Vermillion Art Gallery offers in Australia a rare chance to see recent works from one of the leading figures from China’s ‘Youth Cruelty’ movement of painters. Born in the 1970s in harsh conditions, this group of painters emerged in the mid 1990s as the next generation of Chinese contemporary artists. Beijing artist Yin Zhaoyang is regarded as a leading representative of this group.
At a time when the Cynical Realism movement – juxtaposing commercial pop art images with propaganda art – was the dominant narrative by which the international art world came to notice Chinese contemporary art, Yin and his small group stayed close to the painterly traditions in which they had been trained in China’s great academies.

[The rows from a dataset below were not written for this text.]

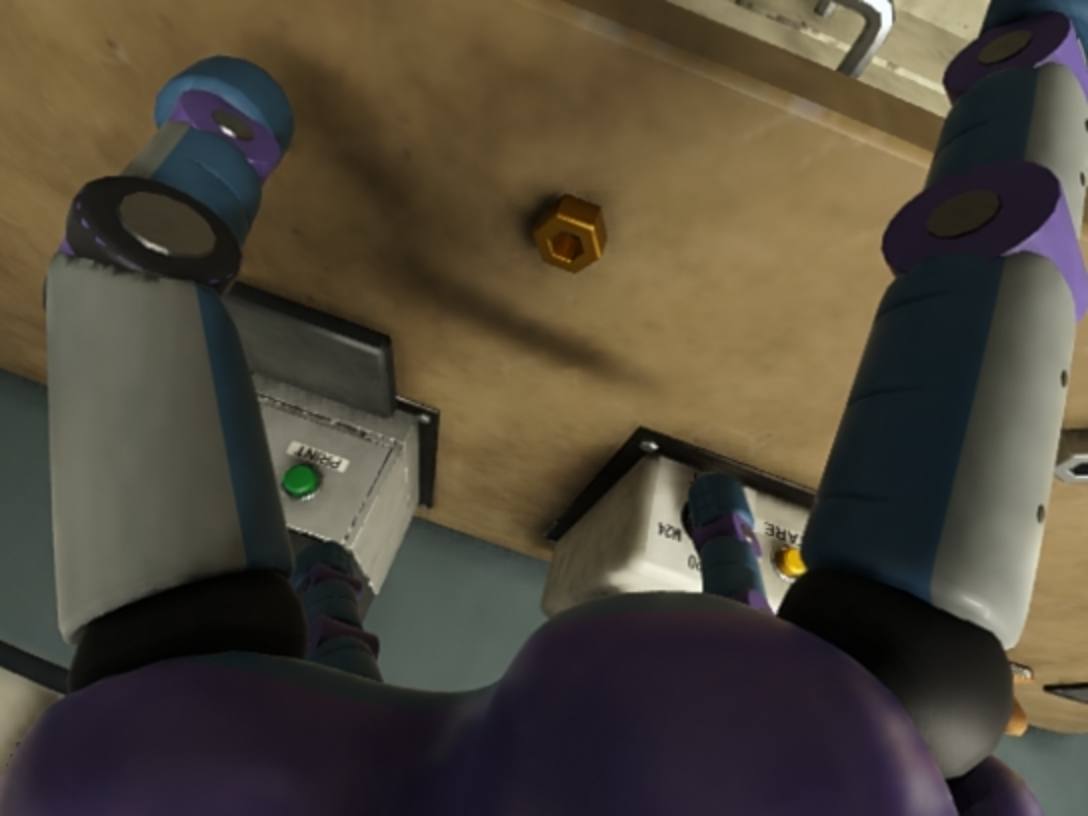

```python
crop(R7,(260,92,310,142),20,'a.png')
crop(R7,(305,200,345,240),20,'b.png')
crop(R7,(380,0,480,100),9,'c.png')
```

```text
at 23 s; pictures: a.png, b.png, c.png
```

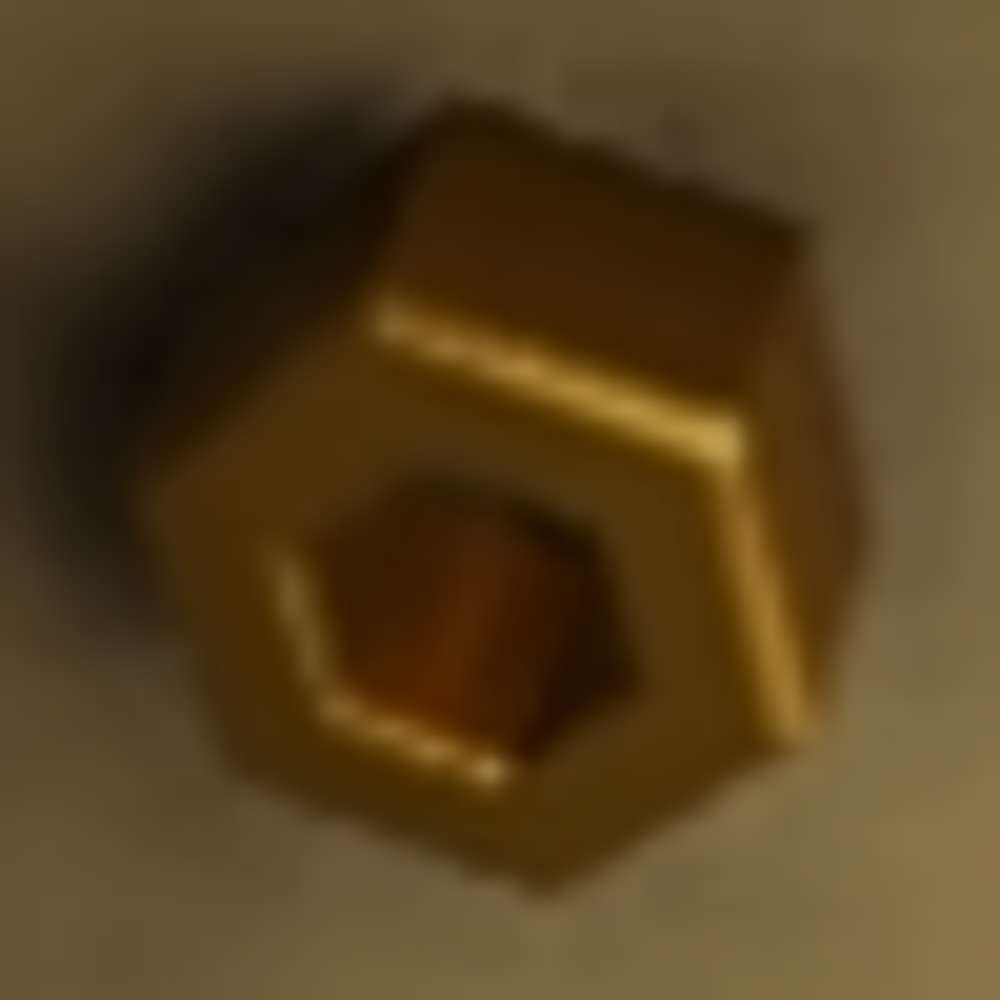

Thoroughly versed in the Western Masters, Yin’s work has moved from figurative to more abstract expression. What is unifying across his work is his intense, energetic, at times explosive, style no matter the subject. His work seems to vibrate from within the canvas.
With maturity and his establishment as a major international figure in Chinese contemporary art, with successful solo shows in the West and China, and sales through the major auction houses, his work has become more reflective and contemplative, but the subliminal energy remains, almost as if the work is breathing.
Over the past decade, Yin has turned to landscapes set in the ancient Song Mountain range in his home province of Henan. These works are rich in colour with thick oil paint applied in wide sweeping strokes. The intensity of the colours, the thickness of the paint and vividness of the whole composition take his landscapes to another dimension altogether, teetering on the edge of abstraction.
To these Vermillion has included some of Yin’s most recent work, semi-abstract portraiture, including several of Yin’s tributes to his greatest inspiration: Vincent Van Gogh.